As processor chip production is encouraged in the United States, China calls the move an attack on international trade.
This week, President Biden signed a law which promises billions in grants and aid to those who would invest in U.S.-based chip factories. It is partially meant to bolster U.S. industry, and partially meant to cushion other industries against supply chain disruptions.
Most low-end processor chips, which are used in everything from cars to smartphones to medical equipment, are made in Taiwan and China. During the pandemic, shipping restrictions and pivoting priorities made for rolling scarcities that haven’t completely been resolved yet.

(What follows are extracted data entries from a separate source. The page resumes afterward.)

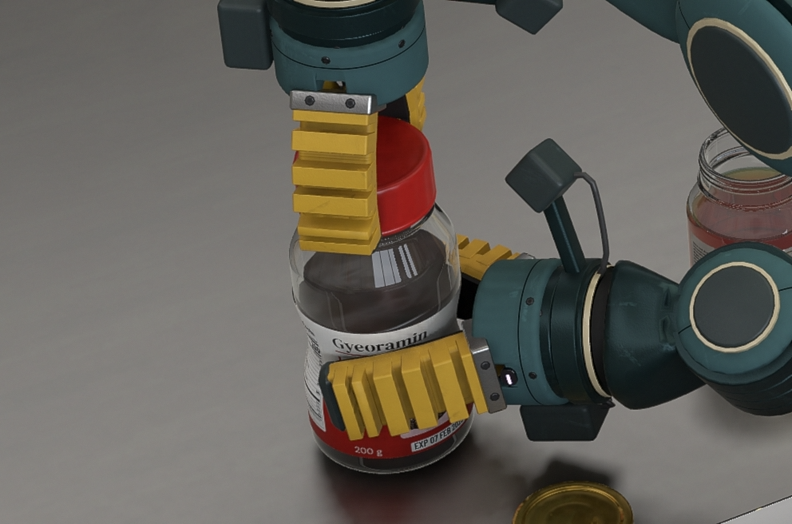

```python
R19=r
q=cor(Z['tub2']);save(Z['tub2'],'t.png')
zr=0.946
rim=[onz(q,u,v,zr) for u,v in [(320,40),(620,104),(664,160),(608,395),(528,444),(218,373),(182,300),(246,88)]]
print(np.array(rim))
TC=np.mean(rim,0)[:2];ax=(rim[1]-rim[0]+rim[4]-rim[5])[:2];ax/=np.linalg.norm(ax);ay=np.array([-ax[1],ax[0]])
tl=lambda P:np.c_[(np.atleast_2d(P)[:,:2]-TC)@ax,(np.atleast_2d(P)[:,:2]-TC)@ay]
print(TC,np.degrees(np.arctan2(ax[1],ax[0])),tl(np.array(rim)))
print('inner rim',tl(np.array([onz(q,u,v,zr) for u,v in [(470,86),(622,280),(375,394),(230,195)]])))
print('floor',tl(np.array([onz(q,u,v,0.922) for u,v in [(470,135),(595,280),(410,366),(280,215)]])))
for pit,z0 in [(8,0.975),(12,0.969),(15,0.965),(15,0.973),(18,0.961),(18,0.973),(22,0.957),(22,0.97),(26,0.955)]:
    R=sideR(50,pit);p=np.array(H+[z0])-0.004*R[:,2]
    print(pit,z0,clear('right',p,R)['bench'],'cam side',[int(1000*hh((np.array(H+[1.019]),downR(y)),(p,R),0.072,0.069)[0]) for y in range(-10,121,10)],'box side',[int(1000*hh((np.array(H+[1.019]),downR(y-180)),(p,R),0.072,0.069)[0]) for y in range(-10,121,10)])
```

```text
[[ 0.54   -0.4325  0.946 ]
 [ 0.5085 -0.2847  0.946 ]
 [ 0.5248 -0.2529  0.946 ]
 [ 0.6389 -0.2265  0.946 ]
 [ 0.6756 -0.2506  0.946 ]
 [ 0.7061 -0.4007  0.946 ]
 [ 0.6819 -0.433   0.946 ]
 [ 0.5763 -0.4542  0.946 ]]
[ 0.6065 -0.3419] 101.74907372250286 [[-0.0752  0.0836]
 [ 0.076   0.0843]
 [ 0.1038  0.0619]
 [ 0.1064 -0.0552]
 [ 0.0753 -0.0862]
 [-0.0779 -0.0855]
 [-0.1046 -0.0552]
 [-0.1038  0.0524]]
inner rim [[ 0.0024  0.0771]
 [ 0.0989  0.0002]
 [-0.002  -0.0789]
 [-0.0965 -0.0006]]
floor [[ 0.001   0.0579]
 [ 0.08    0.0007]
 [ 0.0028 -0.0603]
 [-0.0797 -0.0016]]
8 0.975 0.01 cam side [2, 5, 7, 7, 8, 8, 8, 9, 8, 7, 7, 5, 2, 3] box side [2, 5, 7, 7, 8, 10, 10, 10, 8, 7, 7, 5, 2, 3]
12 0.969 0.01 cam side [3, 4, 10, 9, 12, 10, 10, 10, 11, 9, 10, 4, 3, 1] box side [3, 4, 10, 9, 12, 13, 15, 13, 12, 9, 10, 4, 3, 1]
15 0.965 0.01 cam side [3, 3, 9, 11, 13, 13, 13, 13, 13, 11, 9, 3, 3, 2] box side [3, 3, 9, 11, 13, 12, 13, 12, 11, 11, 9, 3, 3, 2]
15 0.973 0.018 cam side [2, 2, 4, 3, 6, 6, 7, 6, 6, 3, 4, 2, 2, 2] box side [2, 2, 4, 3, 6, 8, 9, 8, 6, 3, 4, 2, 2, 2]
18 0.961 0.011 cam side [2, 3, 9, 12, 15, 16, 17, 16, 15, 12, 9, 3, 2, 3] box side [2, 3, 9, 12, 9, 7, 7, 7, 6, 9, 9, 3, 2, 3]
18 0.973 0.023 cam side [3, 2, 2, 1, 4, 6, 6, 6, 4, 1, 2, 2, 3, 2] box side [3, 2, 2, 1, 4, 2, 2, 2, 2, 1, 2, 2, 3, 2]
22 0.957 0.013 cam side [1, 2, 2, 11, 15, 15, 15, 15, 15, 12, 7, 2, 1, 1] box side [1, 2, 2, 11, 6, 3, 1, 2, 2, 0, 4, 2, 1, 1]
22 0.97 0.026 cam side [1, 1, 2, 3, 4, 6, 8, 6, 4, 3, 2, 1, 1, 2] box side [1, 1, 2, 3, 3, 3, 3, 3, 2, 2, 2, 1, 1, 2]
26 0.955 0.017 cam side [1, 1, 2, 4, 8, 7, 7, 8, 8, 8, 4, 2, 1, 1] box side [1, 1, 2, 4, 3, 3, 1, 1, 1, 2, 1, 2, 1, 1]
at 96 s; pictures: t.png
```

The “CHIPS and Science Act,” as the new law is called, demands research spending to total around $200 billion by 2022, according to the Congressional Budget Office. It will include tax breaks for companies building new chip manufacturing plants here in the U.S., and boost related investments in robotics and wireless communication.
China has spent many billions of dollars themselves in developing their own processor chip production industry. While they have warned that any support of Taiwanese independence by the U.S. might have a consequence of more chip shortages and possibly outright war, China is also calling this new funding reminiscent of a “Cold war mentality.”
It will “disrupt international trade and distort global semiconductor supply chains,” said a Foreign Ministry spokesperson, Wang Wenbin. “China firmly opposes that.”
Wang also asserts that the law “restrict companies’ normal investment and economic and trade activities in China,” though he gave no details supporting that claim.
The world is already seeing war-based trade disruptions, with regards to wheat and vegetable oil that would ordinarily be coming from Ukraine. The Russian invasion of that country has caused food shortages in Eurupe and northern Africa. Industry investors are afraid of the same thing happening in tech in case of dissolving relations between the U.S. and China.